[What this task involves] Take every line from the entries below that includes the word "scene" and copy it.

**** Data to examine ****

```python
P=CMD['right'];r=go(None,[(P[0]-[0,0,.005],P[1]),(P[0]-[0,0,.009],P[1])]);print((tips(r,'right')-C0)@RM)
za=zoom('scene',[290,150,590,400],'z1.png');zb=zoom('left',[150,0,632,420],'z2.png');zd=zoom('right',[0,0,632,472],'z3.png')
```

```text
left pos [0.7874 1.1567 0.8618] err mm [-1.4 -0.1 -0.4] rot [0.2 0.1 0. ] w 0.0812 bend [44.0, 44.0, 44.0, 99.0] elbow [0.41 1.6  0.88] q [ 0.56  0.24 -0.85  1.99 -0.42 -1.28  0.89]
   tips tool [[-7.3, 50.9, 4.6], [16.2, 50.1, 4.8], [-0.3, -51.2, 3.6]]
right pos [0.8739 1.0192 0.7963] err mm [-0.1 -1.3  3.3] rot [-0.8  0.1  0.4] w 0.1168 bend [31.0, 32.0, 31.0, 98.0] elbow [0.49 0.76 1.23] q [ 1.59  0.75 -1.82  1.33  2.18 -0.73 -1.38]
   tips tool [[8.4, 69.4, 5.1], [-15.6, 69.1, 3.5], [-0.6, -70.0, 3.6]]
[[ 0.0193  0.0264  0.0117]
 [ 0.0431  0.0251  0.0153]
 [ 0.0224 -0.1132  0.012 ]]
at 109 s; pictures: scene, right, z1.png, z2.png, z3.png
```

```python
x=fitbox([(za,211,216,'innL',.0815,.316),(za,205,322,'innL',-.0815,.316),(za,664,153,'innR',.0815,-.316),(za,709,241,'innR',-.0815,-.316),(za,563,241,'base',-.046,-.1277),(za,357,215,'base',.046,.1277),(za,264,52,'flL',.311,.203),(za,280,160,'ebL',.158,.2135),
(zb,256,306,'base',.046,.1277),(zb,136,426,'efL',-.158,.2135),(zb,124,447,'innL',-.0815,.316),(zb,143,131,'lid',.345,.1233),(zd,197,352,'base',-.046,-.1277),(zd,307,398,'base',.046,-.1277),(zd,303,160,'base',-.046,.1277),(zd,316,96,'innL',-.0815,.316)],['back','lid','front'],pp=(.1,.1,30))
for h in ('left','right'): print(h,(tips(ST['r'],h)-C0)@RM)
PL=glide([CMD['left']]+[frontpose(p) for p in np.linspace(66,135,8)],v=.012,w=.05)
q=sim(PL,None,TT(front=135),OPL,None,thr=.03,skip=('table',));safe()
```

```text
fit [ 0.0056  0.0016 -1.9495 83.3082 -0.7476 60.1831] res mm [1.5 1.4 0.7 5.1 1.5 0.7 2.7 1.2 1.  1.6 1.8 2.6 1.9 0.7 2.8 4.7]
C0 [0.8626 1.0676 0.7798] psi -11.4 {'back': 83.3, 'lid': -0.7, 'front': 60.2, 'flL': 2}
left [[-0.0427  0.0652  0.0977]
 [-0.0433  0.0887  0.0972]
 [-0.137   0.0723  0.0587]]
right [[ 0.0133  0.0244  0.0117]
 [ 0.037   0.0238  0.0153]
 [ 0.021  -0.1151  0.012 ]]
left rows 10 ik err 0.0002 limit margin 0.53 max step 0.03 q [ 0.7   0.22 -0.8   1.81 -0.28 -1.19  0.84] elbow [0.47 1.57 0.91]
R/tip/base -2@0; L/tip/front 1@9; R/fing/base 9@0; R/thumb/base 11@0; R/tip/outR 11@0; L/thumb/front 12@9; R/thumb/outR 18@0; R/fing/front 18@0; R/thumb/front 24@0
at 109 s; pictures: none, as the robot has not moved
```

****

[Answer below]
za=zoom('scene',[290,150,590,400],'z1.png');zb=zoom('left',[150,0,632,420],'z2.png');zd=zoom('right',[0,0,632,472],'z3.png')
at 109 s; pictures: scene, right, z1.png, z2.png, z3.png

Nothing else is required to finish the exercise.